It was a picture perfect, made to order, south Florida day. The mercury hovered in the 80s and for once the humidity wasn’t rivaling the temperature. We needed the rain to be sure, but for the moment I was glad it wasn’t the usual summer sticky kind of weather. A clear blue sky above the monotony broken up by cotton ball clouds; it was the kind of day the travel bureau promises.Yes, travel was what brought me to the airport that day. My first born was about to leave for the summer in Europe. A little sightseeing in London and Paris then eight weeks as a camp counselor in the mountains surrounding Lake Geneva, Switzerland, and then ten days more of traveling afterward. What memories she’ll bring home from this summer! She was a woman grown, almost 22 now. This wasn’t the first that she has been gone from home, although this was the farthest she has roamed. And this stop at home was probably the last long one we’ll have.

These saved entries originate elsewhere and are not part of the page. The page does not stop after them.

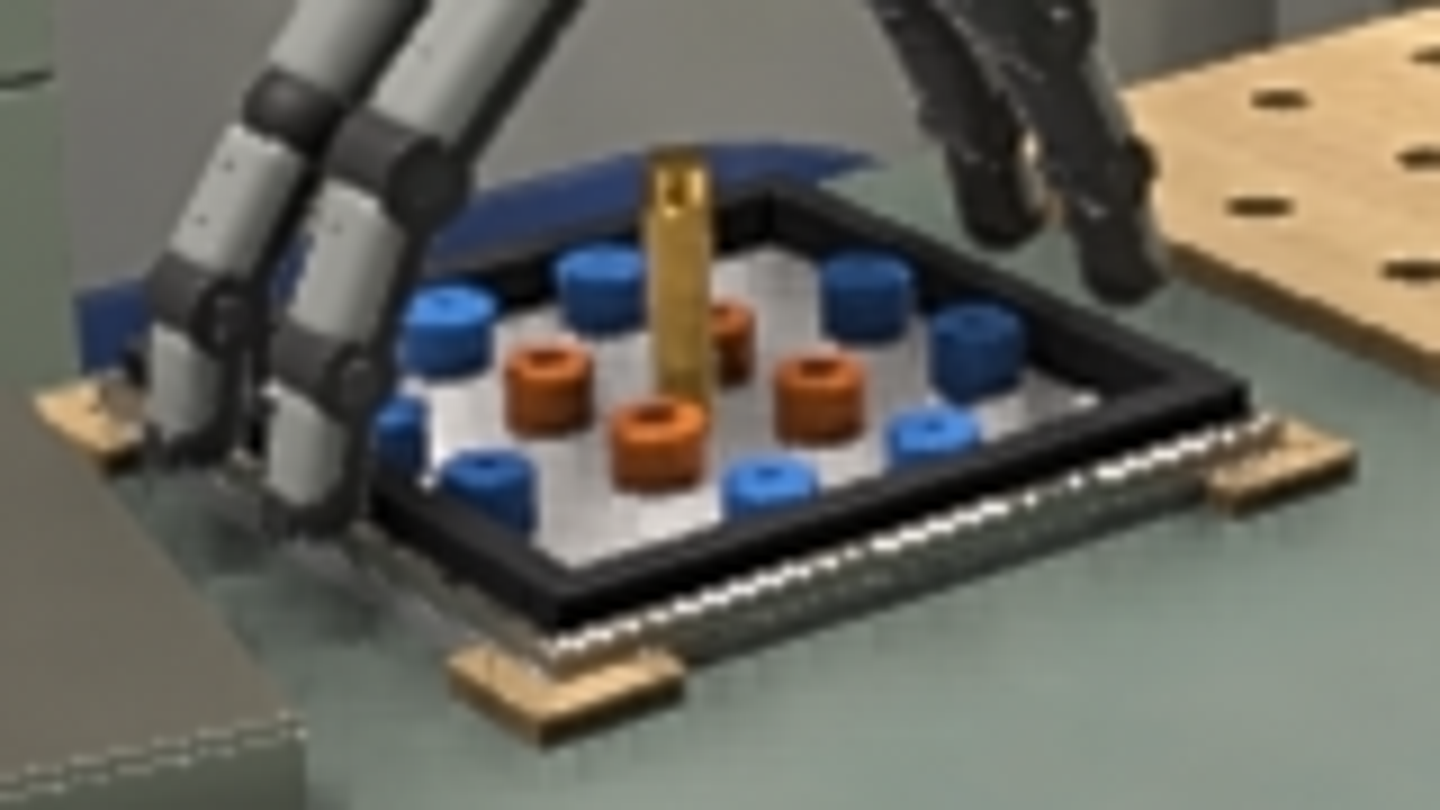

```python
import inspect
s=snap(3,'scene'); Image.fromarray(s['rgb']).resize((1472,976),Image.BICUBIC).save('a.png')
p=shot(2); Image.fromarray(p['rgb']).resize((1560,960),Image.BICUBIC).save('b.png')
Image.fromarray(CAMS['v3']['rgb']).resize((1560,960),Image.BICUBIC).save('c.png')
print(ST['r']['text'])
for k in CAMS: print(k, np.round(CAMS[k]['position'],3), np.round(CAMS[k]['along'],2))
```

At the airport we watched two sisters, maybe 9 and 11, in gingham dresses, one pink, one blue, prepared to leave their mom behind. They, too, would be traveling alone although under the watchful eyes of the airline as unaccompanied minors. They wore “UM” labels around their necks with their itinerary attached from “US Air Kids” straps. The younger one, the one in pink, was teary-eyed, reluctant to go. I watched in admiration as their mom, dry-eyed, waved goodbye as they headed for the plane.
We stood together, that mom and I, until the plane pulled away from the gate. “It never gets any easier,” I said. “I watched my grown daughter board that plane, but dry-eyed I was not. I admire your strength.”
“Oh,” she laughed, “but I’ll cry all the way home. I couldn’t do it in front of them or they’d never go.”
It is funny how we mothers do that, meet our children’s needs before our own. I knew I could let the tears show. My daughter was following the path of her own choosing, her destiny and, while she told me not to go there as my eyes welled up, she saw my love for her in those damp eyes.
The other mother knew just as clearly that her tears would cause her reluctantly leaving daughter to crumble and held the tears back. They needed to see her strength; my daughter needed to see my vulnerability.
Yes, it was a made to order, picture perfect day. Perhaps not one the I had ordered, but perfect in the way it had to be.